A thin maid, older than most, with grey hair and dressed in black and white checks, brought out a tray.
‘Marianne, this is Kyria Sophia, my wonderful helper who takes care of the banalities of life so that I can be free to write about the banality of life.’ The women smiled warmly at each other.
After the maid had gone, Leonard poured them each coffee in white cups. The porcelain caught the light and glinted.
‘You say you write, Leonard, what are you working on at the moment?’
‘A novel, poetry, lyrics for songs. I get up at seven each day and work until lunchtime. It is cool in the morning and there is a purity in the air, a cleanliness that helps me. If I am stuck I look to the sky, the place which demands the most of the birds and stars. How could I let it down? How could I not honour it by offering it the best words that I can? You cannot deliver smudges to the heavens. It is the home of angels.’
Marianne loved the sound of his gritty voice, listened carefully to each word he said, did not want to miss a syllable. She was calmed by the gentleness of his ideas, so different from the fury of Axel. ‘I want to write but I cannot find the right words.’
‘There
are no right words, just language and music and you have to pluck at them, like you would do grapes from a trellis.’
‘You make it sound easy, but which words do you choose?’
The coffee was strong, the sun gentle, and Marianne felt at ease with him. She thought: when I write, I struggle, yet I can speak so easily to you.
‘It is something to do with the light, the way it pours freely here upon you, connecting you to the truth. You cannot lie in this white sun. It will not let you. It will catch you out.’
‘So writing is telling the truth?’
‘A version of the truth. It is like religion. It asks you to commit yourself to a certain kind of honesty.’
‘It sounds like you are quite religious?’
‘I was brought up in Montreal, going to synagogue with my parents, but it was too rigid, too routine for me, too inflexible, bound by rules. Here I light the candles on Shabbat because I want to, not because I am commanded to, and then I meditate. On Saturdays I go to see Demetri Leousi, an islander here. Do you know him?’ Marianne shook her head. ‘He learned an old-fashioned kind of English in Istanbul so we can talk.
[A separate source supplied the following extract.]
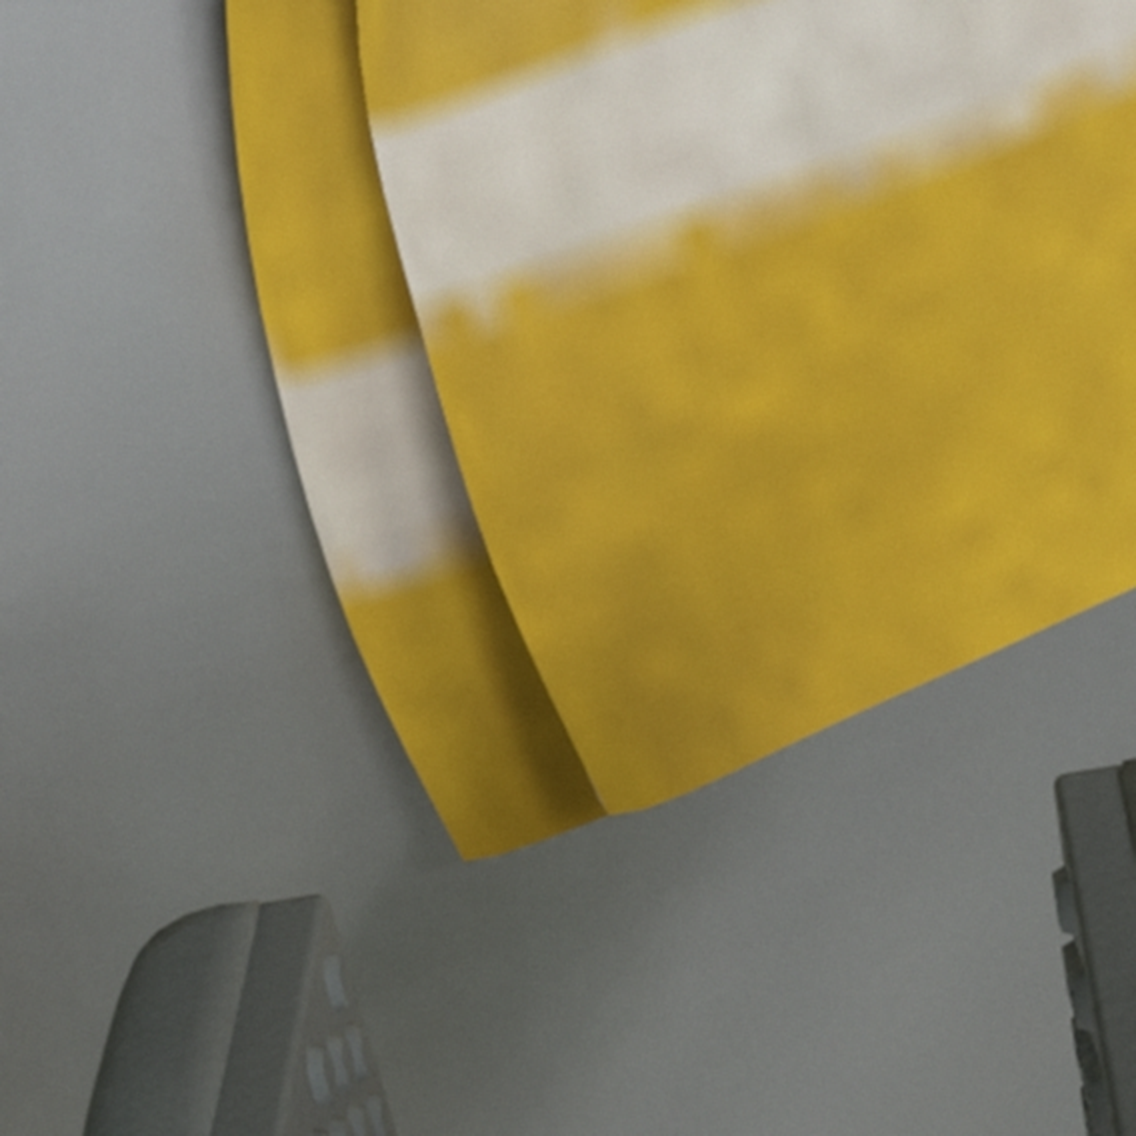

Also, in New York he fell in love with a Jewish woman so he sees Jews as special, not to be feared. He says that I am the first Jew to own a house on Hydra and he sees that as a gift.’
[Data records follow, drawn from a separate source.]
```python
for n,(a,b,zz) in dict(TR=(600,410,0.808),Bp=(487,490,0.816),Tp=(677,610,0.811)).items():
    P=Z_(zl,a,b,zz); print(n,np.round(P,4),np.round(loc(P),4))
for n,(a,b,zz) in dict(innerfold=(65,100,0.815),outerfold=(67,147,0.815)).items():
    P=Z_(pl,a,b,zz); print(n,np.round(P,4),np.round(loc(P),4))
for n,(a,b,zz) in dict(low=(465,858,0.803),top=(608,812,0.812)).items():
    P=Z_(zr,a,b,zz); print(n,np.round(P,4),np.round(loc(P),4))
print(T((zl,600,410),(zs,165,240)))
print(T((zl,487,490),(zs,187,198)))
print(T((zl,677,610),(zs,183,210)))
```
‘So you have created your own rituals?’
Leonard laughed. ‘Yes, I have replaced my parents’ traditions with my own. That is the irony. But there is so much about Judaism that I love: the juxtaposition of pain and joy. Even in a wedding the bridegroom stamps on glass to recall the destruction of the temple in Jerusalem. The symbolism. The imagery. The poetry: the mountains skipped like rams, the hills like young lambs. I love the psalms. But tell me about you. How do you come to be on Hydra?’
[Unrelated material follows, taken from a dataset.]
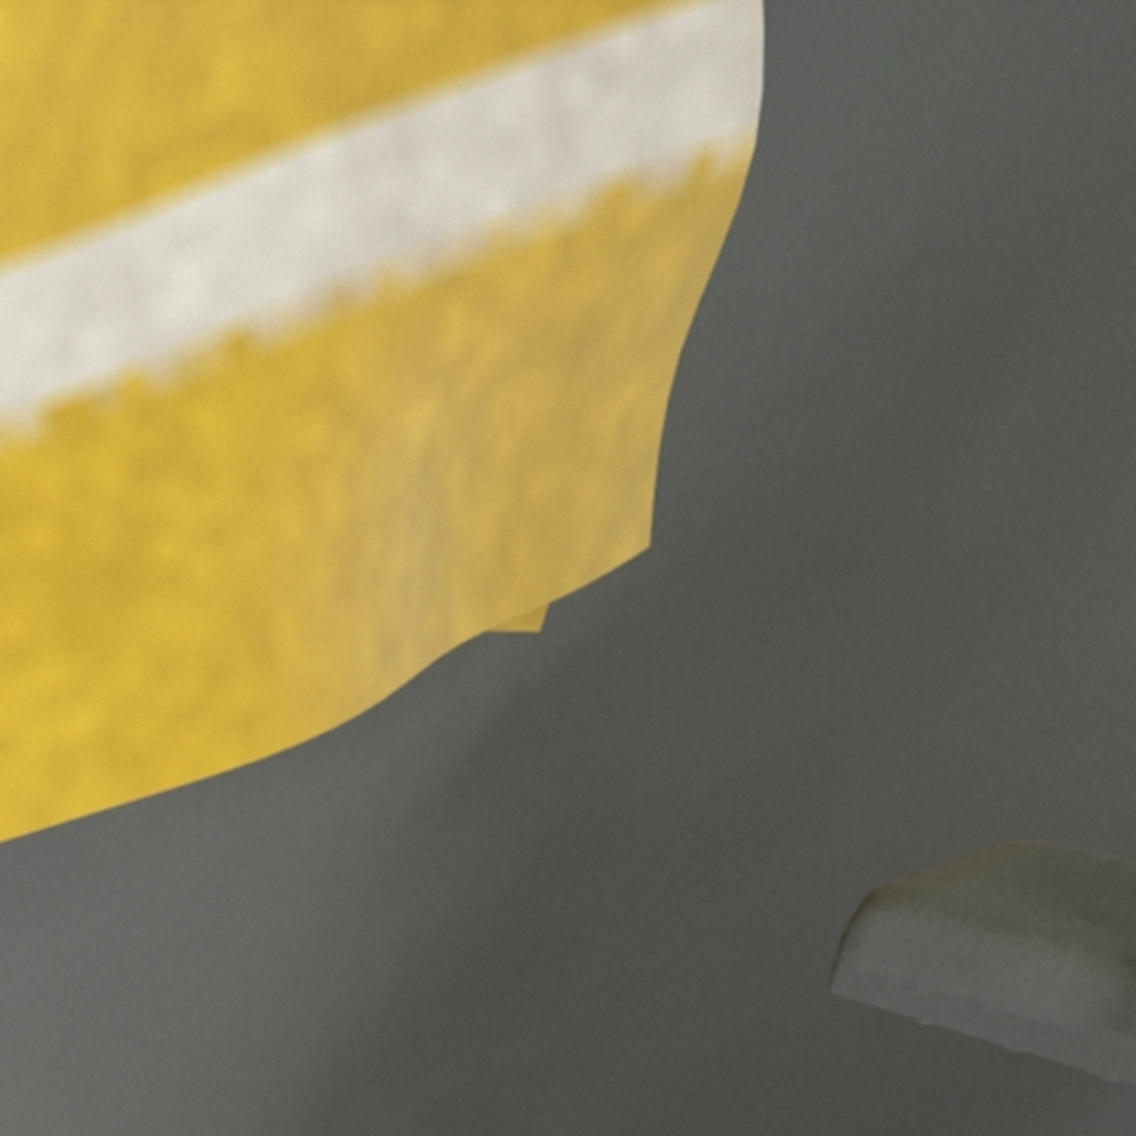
‘I was born in Oslo but my father and brother were both ill with tuberculosis, and my mother had enough to do. So I spent most of my childhood in Larkollen with my grandmother, Momo.’
‘And what was Momo like?’
‘Wonderful. She told me stories about princes and the sea. She made me curious about the world and encouraged me to travel. She fed the birds bread each day and when I was little, I would make too much noise and frighten them away so she taught me how to be still and listen so that the birds would come to me.’